The garden is set up in a grid, but planted so profusely it hardly mattered. The diversity of plants also made it a classroom for visitors, a place to get schooled in plants and gardening in the South. People came not just to enjoy, but to learn.

And then, after decades, it was time to move on. This is when serendipity took over. Lawrence, in declining health, moved to Maryland to be near a niece. Her property was sold, then sold again three years later to Mary Lindemann (“Lindie”) Wilson, without much knowledge of the significance of the property or its earlier owner.

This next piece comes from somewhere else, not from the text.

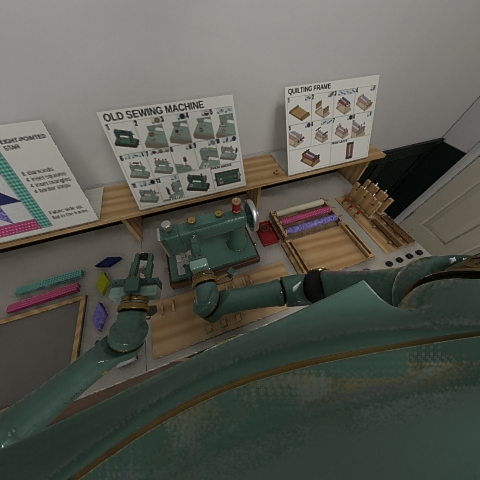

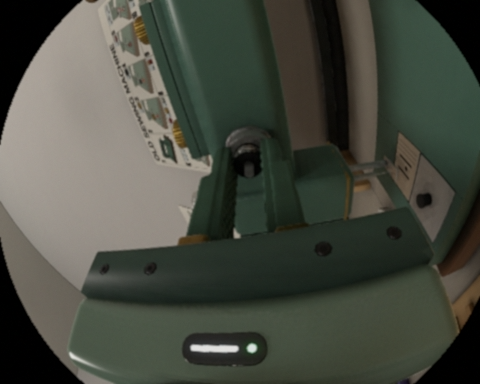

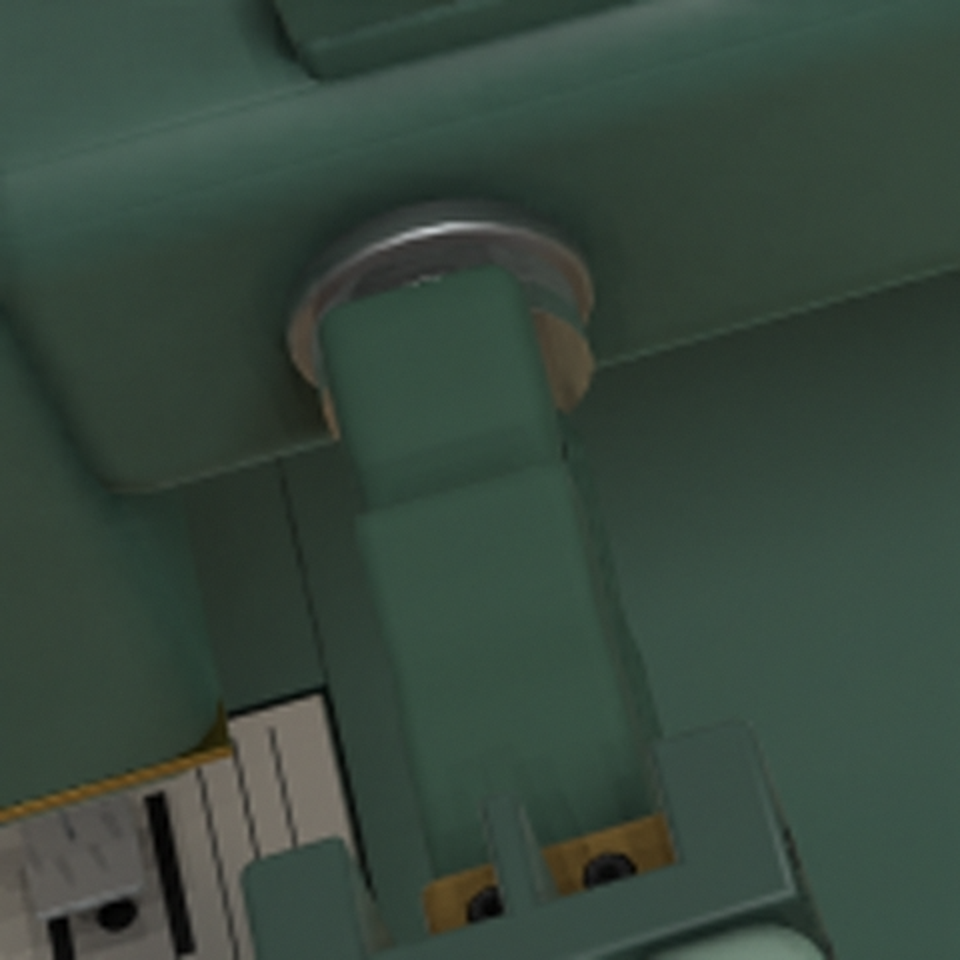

Not long after, famous gardeners from other parts of the world began ringing her bell to visit, including Christopher Lloyd of Great Dixter! It didn’t take long for Wilson to figure out she had something special, and she dedicated her life to maintaining the garden and its plants. Ultimately those efforts led to the Garden Conservancy who helped put together a preservation plan and provides ongoing resources to keep the garden a Lawrence-inspired laboratory of plants for Southern gardens.

Purchased by the Wing Haven Foundation in 2008, the property is now protected by a conservation easement held by the Garden Conservancy and has its own curator. It is a ‘rehabilitation’ project rather than a restoration. It is managed to meet changing conditions while retaining the properties historic character, not as a snapshot in time. Part of that character is the garden’s continually evolving plant palette and planting scheme. “You have not seen my garden...,” Lawrence is quoted as replying to a guest excited to tell her friends about her visit, “you have only seen it today.”

Everybody wins...and Elizabeth would be happy.